The idea was to start by removing the 1s (i.e. replacing them with
0s) that could not be part of a rectangle, to make it easier to identify
the possible rectangles later on.
It does the removal by inspecting the four 2x2 rectangles the current cell can be
part of, and keeping the value if at least one of them has 1s only.
#! /usr/bin/env raku
subset BinaryDigit where /^<[01]>$/;
unit sub MAIN ($rectangle where $rectangle.IO.f && $rectangle.IO.r
= 'sample1.txt',
:v(:$verbose));
my @rectangle = $rectangle.IO.lines.map( *.words.grep(BinaryDigit) )>>.Array;
my $rows = @rectangle.elems;
my $cols = @rectangle[0].elems;
die "All rows must have the same length" unless [==] @(@rectangle)>>.elems;
my $pass = 1;
my $sum = @rectangle>>.sum.sum;
LOOP: loop
{
say ": Pass: { $pass++ }" if $verbose;
for ^$rows -> $row
{
for ^$cols -> $col
{
next if @rectangle[$row][$col] == 0;
next if box4($row -1, $col -1) || box4($row, $col -1) ||
box4($row -1, $col ) || box4($row, $col );
@rectangle[$row][$col] = 0;
}
}
my $new-sum = @rectangle>>.sum.sum;
last if $new-sum == $sum;
$sum = $new-sum;
}
say @$_ for @rectangle;
sub box4 ($row, $col)
{
say ": box4($row, $col)" if $verbose;
my $a = @rectangle[$row ][$col ] // return False;
my $b = @rectangle[$row+1][$col ] // return False;
my $c = @rectangle[$row ][$col+1] // return False;
my $d = @rectangle[$row+1][$col+1] // return False;
if $a + $b + $c + $d == 4
{
say ": - ok" if $verbose;
return True;
}
return False;
}
Running it on the examples:
$ ./largest-rectangle-cleanup ../example1.txt
[0 0 0 0 0 0]
[0 0 0 0 0 0]
[0 0 0 0 0 0]
[1 1 1 1 1 0]
[1 1 1 1 1 0]
$ ./largest-rectangle-cleanup ../example2.txt
[0 0 0 0 0 0]
[0 0 0 0 0 0]
[0 0 0 0 0 0]
[0 0 0 0 0 0]
$ ./largest-rectangle-cleanup ../example3.txt
[0 0 0 1 1 1]
[0 0 0 1 1 1]
[0 0 0 0 0 0]
[0 0 1 1 1 1]
[0 0 1 1 1 1]
I stopped there.

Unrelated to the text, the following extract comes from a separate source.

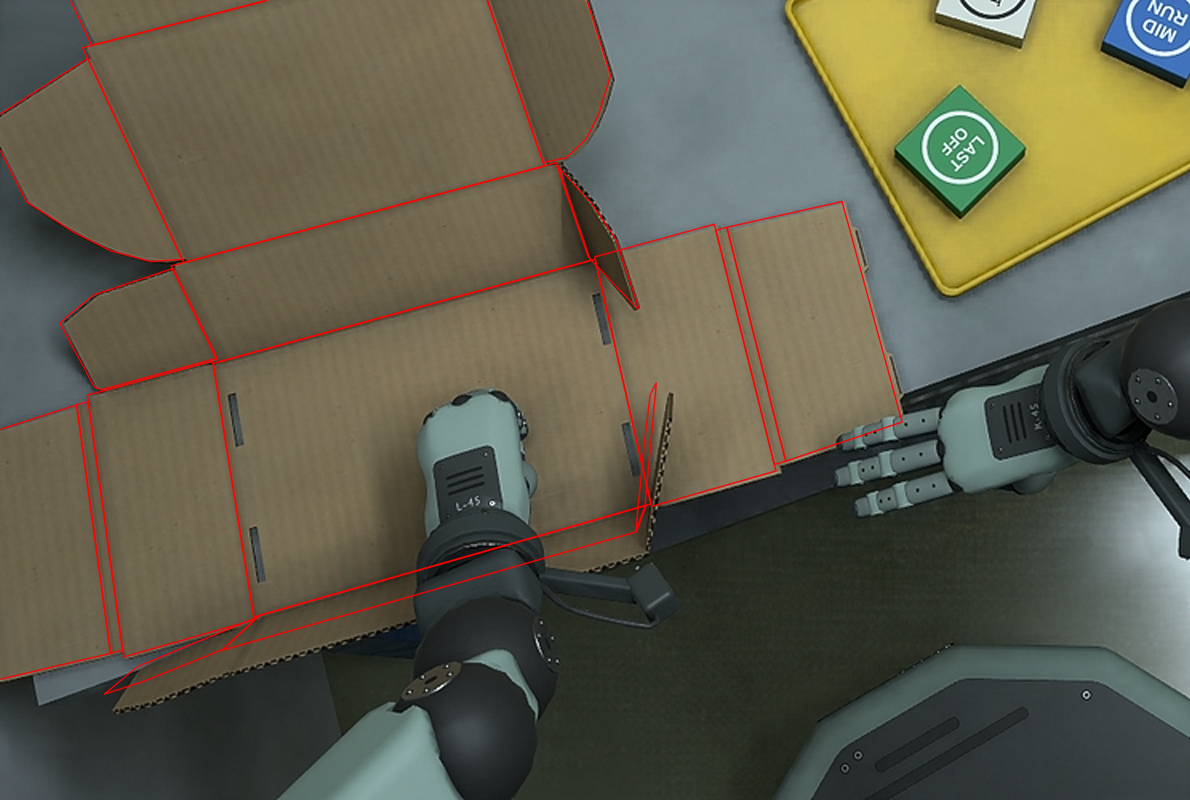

This approach had a «brute force»-ish feel, whithout actually solving the challenge. The third example shows that we have two candidates, and the task of picking one of them remains. So I decided to go for brute force instead, from scratch.
Perl ?
I did not have time for a Perl version of this one.And that's it.